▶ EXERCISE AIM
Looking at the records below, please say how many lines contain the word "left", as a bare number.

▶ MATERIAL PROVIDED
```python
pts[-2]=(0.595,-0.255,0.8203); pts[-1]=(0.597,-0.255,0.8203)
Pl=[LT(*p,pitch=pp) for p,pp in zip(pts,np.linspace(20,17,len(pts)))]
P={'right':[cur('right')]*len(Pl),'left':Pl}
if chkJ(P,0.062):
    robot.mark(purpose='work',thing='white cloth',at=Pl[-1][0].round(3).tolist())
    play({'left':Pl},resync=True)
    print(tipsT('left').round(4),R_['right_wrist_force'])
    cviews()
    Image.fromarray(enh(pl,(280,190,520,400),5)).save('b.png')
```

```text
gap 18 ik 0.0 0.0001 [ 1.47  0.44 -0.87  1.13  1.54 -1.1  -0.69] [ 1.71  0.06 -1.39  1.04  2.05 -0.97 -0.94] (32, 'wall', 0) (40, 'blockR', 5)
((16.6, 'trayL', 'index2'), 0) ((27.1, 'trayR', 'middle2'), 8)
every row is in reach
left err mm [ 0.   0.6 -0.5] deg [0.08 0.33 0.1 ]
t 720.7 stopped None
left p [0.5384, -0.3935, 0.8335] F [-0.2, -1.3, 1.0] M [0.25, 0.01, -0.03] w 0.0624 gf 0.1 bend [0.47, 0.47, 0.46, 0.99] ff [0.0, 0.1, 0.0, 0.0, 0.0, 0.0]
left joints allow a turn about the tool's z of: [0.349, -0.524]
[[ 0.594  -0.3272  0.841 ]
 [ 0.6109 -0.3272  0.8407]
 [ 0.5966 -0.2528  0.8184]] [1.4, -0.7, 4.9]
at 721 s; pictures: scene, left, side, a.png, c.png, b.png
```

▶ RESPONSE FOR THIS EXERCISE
7